Welcome to our dedicated page for DRUGS MADE IN AMER ACQUISITION SEC filings (Ticker: DMAAU), a comprehensive resource for investors and traders seeking official regulatory documents including 10-K annual reports, 10-Q quarterly earnings, 8-K material events, and insider trading forms.
Drugs Made In America Acquisition Corp. (DMAAU) is a blank check company whose securities are registered in connection with its initial public offering on the Nasdaq Global Market. Although no specific SEC filings are listed here in this dataset, the company’s public statements reference a registration statement on Form S‑1 that was declared effective by the U.S. Securities and Exchange Commission in connection with its IPO, along with a post‑effective amendment.
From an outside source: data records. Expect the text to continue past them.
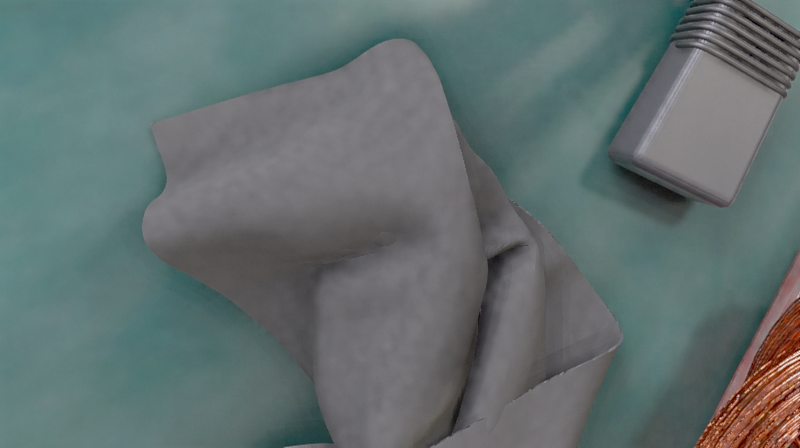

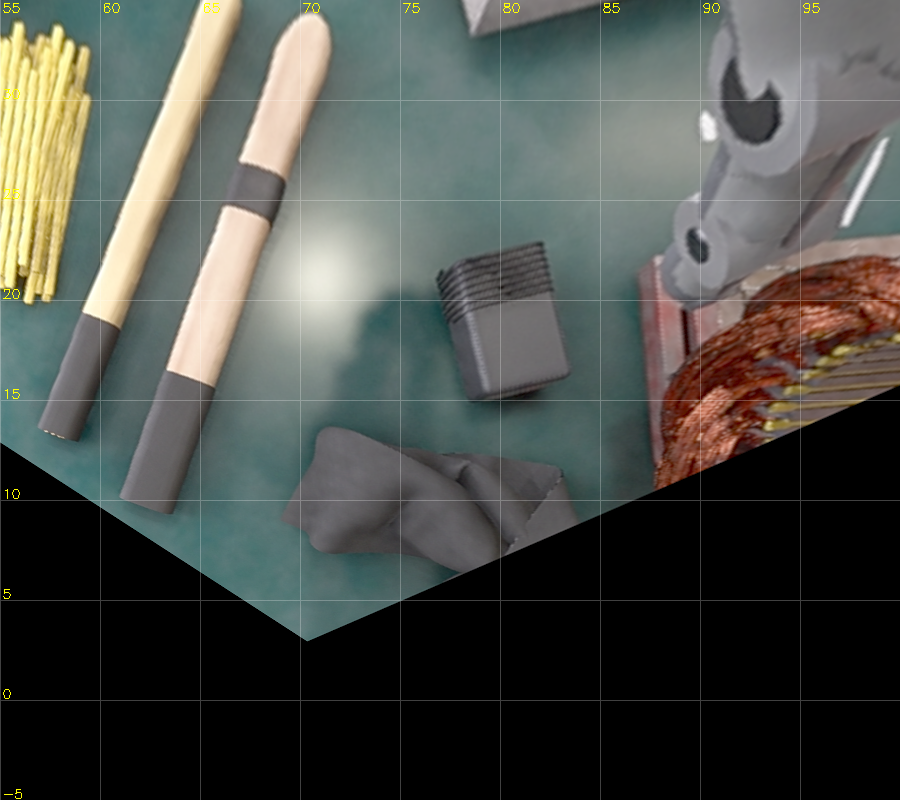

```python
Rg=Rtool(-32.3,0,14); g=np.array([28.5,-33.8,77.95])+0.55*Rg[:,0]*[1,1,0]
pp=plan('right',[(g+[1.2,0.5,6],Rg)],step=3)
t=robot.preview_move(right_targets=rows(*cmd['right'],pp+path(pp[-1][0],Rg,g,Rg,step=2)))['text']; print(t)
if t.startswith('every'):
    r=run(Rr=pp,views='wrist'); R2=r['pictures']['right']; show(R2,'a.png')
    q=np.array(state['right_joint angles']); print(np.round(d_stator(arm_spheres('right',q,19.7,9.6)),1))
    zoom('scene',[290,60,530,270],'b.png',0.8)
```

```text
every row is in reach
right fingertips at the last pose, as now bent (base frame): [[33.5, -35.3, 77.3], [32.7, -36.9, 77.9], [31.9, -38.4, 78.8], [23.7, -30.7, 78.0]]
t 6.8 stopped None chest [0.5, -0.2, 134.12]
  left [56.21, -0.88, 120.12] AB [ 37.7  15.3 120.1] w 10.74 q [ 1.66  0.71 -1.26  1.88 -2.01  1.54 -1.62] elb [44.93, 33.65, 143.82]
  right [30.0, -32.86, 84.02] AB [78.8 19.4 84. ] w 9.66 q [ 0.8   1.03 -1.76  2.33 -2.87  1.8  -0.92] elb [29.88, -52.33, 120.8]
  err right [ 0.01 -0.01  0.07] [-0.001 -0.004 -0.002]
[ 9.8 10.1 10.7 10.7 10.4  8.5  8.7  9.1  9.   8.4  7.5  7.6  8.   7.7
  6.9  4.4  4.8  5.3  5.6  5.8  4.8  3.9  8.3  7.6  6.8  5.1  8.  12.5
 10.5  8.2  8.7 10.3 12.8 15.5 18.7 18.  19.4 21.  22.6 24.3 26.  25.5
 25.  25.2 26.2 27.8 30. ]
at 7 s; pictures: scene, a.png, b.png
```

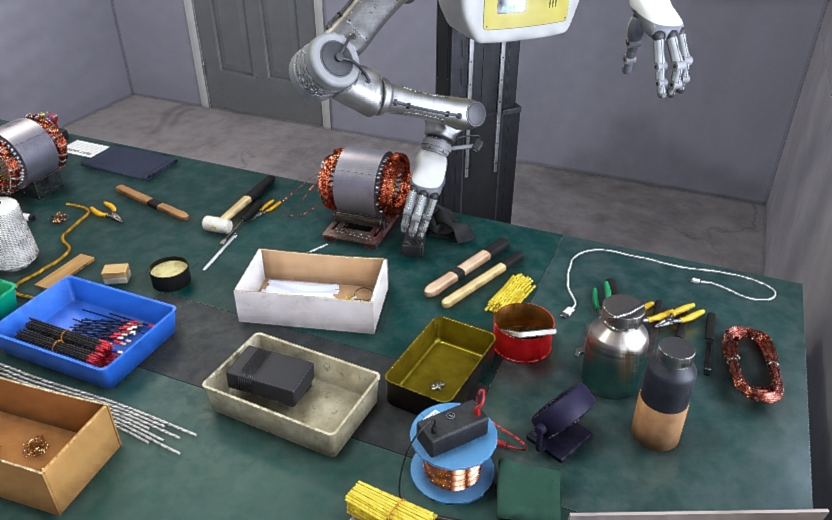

As a SPAC and shell company in the financial services sector, DMAAU’s SEC filings are expected to describe its structure as a Cayman Islands exempted company, the terms of its units, ordinary shares, and rights, and the general framework for its planned business combination activities. These documents typically outline the company’s intention to pursue a merger, share exchange, asset acquisition, share purchase, recapitalization, reorganization, or similar business combination with one or more businesses.
The company has stated that it intends to focus its search for a target in the pharmaceutical industry, with an emphasis on businesses that may help mitigate risks in the U.S. medical supply chain by supporting strategic on‑shoring of advanced domestic manufacturing technologies for critical drugs. Over time, investors can expect that key SEC reports, such as annual and quarterly reports and any merger‑related filings, would provide more detail on its acquisition progress and any proposed business combination.
On Stock Titan’s SEC filings page, users can access DMAAU’s regulatory documents as they become available through EDGAR, along with AI‑generated summaries that explain the structure and implications of each filing. This includes registration statements and, if and when they are filed, ongoing reports and any transaction‑related disclosures that describe the company’s efforts to complete an initial business combination.
Drugs Made in America Acquisition Corp. entered into a non-binding letter of intent with Power Analytics Global Corp. on April 7, 2026 for a potential de-SPAC transaction that would take Power Analytics public. The LOI anticipates a Target valuation of approximately $1.0 billion, subject to adjustment based on due diligence, capital structure, net debt, working capital and market conditions, and will require negotiation and execution of a definitive business combination agreement.
Drugs Made In America Acquisition Corp. entered into a financing arrangement with BV Advisory Partners, LLC, starting with a $100,000 interim convertible note as the first tranche of a contemplated $500,000 funding commitment. The note matures in six months, bears no interest, and can convert, at the investor’s option after a business combination, into shares of the combined entity at a 35% discount to the market price at conversion.
The company plans to use the proceeds for accounting, audit, and other business combination-related expenses and has not yet agreed to a merger. Under the related investment agreement, a second tranche of $200,000 is expected within 21 days, with remaining amounts available on an as-needed basis. The investor is also being offered at least 40% of the economic benefit equivalent to sponsor-level economics and has introduced a potential business combination target focused on artificial intelligence, machine learning, quantum analytics, and cybersecurity solutions, though no letter of intent or definitive agreement has been signed.
Drugs Made In America Acquisition Corp. reported leadership changes following issues at an affiliated SPAC’s working capital account. The sponsor of Drugs Made In America Acquisition II Corp. withdrew an aggregate $1,100,000 from the affiliate’s working capital account, including $325,000 to repay a working capital note and $208,000 for other offering costs and expenses. The affiliate’s financial statements also showed a $566,269 overpayment to the sponsor, and the sponsor later withdrew no less than $200,000 more to pay expenses unrelated to the affiliate. After the affiliate’s board directed the sponsor to return the full overpayment amount and learned on February 12, 2026 that it could not be repaid, the boards of the affiliate and the company requested the resignation of Lynn Stockwell as Chief Executive Officer, Executive Chair, and director. The board received her resignation effective February 28, 2026 and removed her from all roles. On the same date, Roger Bendelac was appointed Chief Executive Officer of the company; his compensation will be determined later.
Karpus Management reported beneficial ownership of 2,744,109 common shares of Drugs Made In America Acquisition Corp., equal to 8.19% of the class. The shares are held directly in accounts managed by Karpus, which states it has sole voting and sole dispositive power over the shares. Karpus is a New York-formed registered investment adviser that notes it is controlled by City of London Investment Group plc but maintains informational barriers so that voting and investment decisions are made independently by Karpus. The filing indicates the position is held in the ordinary course of business and not for the purpose of changing control of the issuer.